The history of Chicago furnishes one with a complete history of an irredeemable papermoney system. Emigration was fast tending westward in 1835. Government land was $1.25 per acre. The emigrants had little or no money, and would purchase land on credit at greatly advanced prices. Eastern speculators flocked here and took advantage of this condition of things. The government money received for lands would be deposited in the banks, credited to the government, and then reloaned back to speculators. Thus the government had credits in banks to more than the amount of their capital, and their assets consisted almost entirely of the notes of western speculators. The government was out of debt, and had no use for its surplus, which was forming the basis of those large speculative loans, and men became even more excited and reckless than were the land operators here in Chicago at the time of the recent panic. Besides, money was taken from every branch of business to invest in these western speculations.

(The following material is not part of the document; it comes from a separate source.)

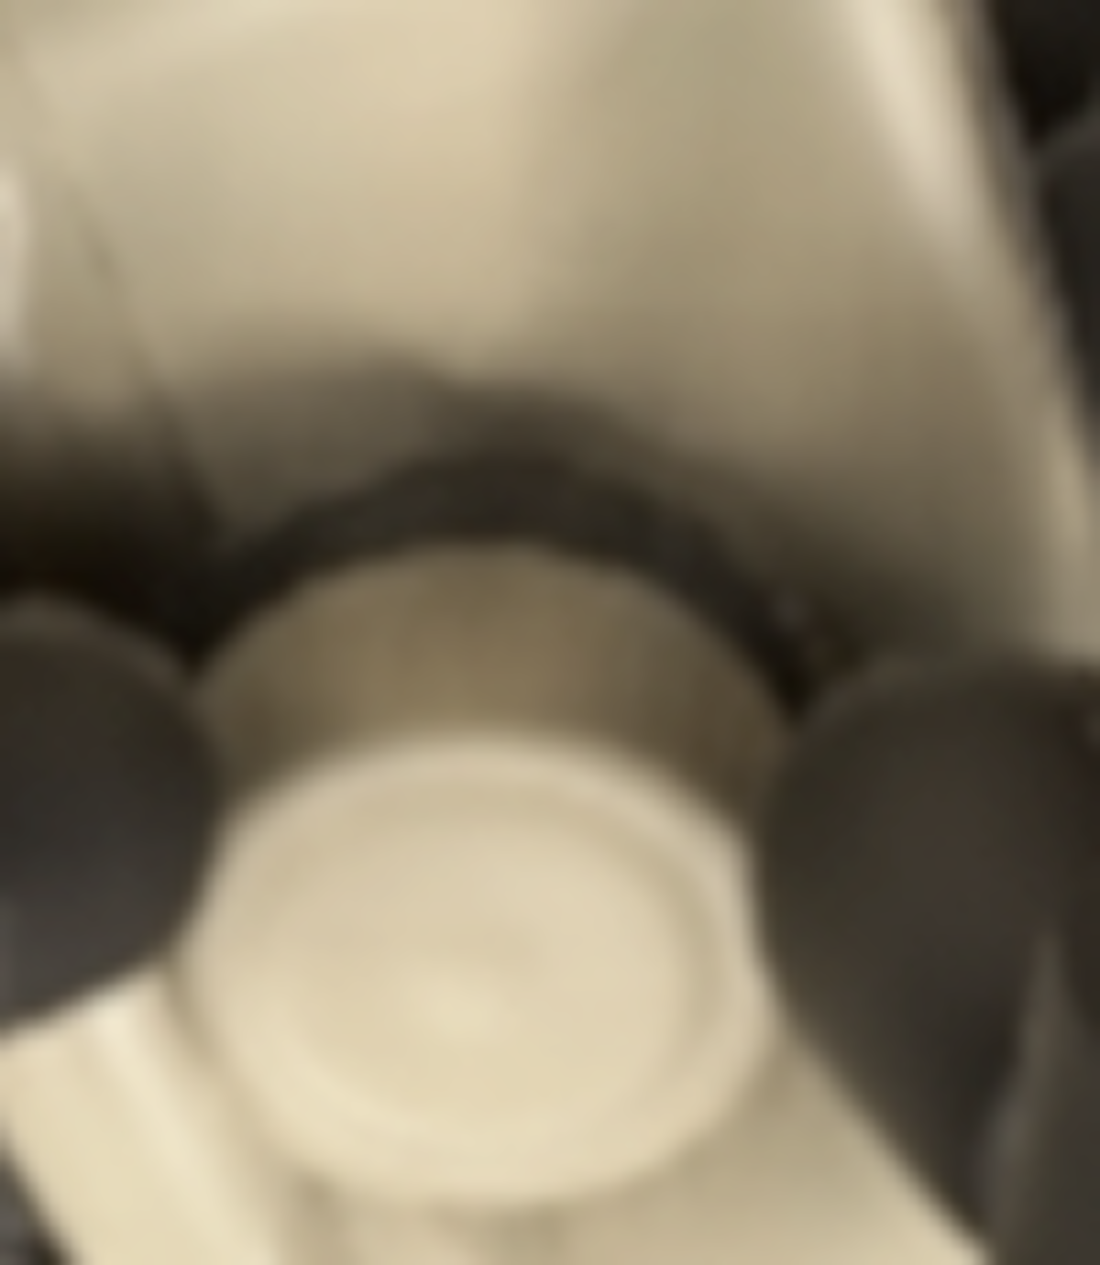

The President of the United States had no power to stop the sales of lands or to limit bank discounts. He saw the immediate necessity of arresting this condition of things, and he had no other way to do it than to issue an order that nothing but gold and silver should be received for the public lands. According to an invariable law, a redundancy of paper had driven the precious metals out of the country, and the banks had not the specie wherewith to redeem their bills, which were fast being presented to obtain land-office money. The banks all failed, and corporations and individuals issued certificates of indebtedness, which were interchanged as currency. States, counties, and cities paid their debts in warrants upon an empty treasury. The canal commissioners paid contractors in scrip, and the contractors paid their laborers in a lesser scrip, redeemable in the scrip of the commissioners.
Nearly every man in Chicago doing business was issuing his individual scrip, and the city abounded with little tickets, such as "Good at our store for ten cents," "Good for a loaf of bread," Good for a shave," "Good for a drink," etc., etc. When you went out to trade, the trader would look over your tickets, and select such as he could use to the best advantage. The times for a while seemed very prosperous. We had a currency that was interchangeable, and for a time we suffered no inconvenience from it, except when we wanted some specie to pay for our postage. In those days it took 25 cents to send a letter east.
But after a while it was found out that men were over-issuing. The barber had outstanding too many shaves; the baker too many loaves of bread; the saloon-keeper too many drinks, etc., etc. Want of confidence became general. Each man became afraid to take the tickets of another. Some declined to redeem their tickets in any way, and some absconded. And people found out, as is always the case where there is a redundancy of paper money, that they had been extravagant, had bought things they did not need, and had run in debt for a larger amount than they were able to pay.
Of course, nearly everyone failed, and charged his failure upon President Jackson's specie circular. In after times, I asked an old settler, who was a great growler in those days, what effect time had had upon his views of General Jackson's circular. His reply was that General Jackson had spoiled his being a great man. Said he, "I came to Chicago with nothing, failed for $100,000, and could have failed for a million, if he had left the bubble burst in the natural way."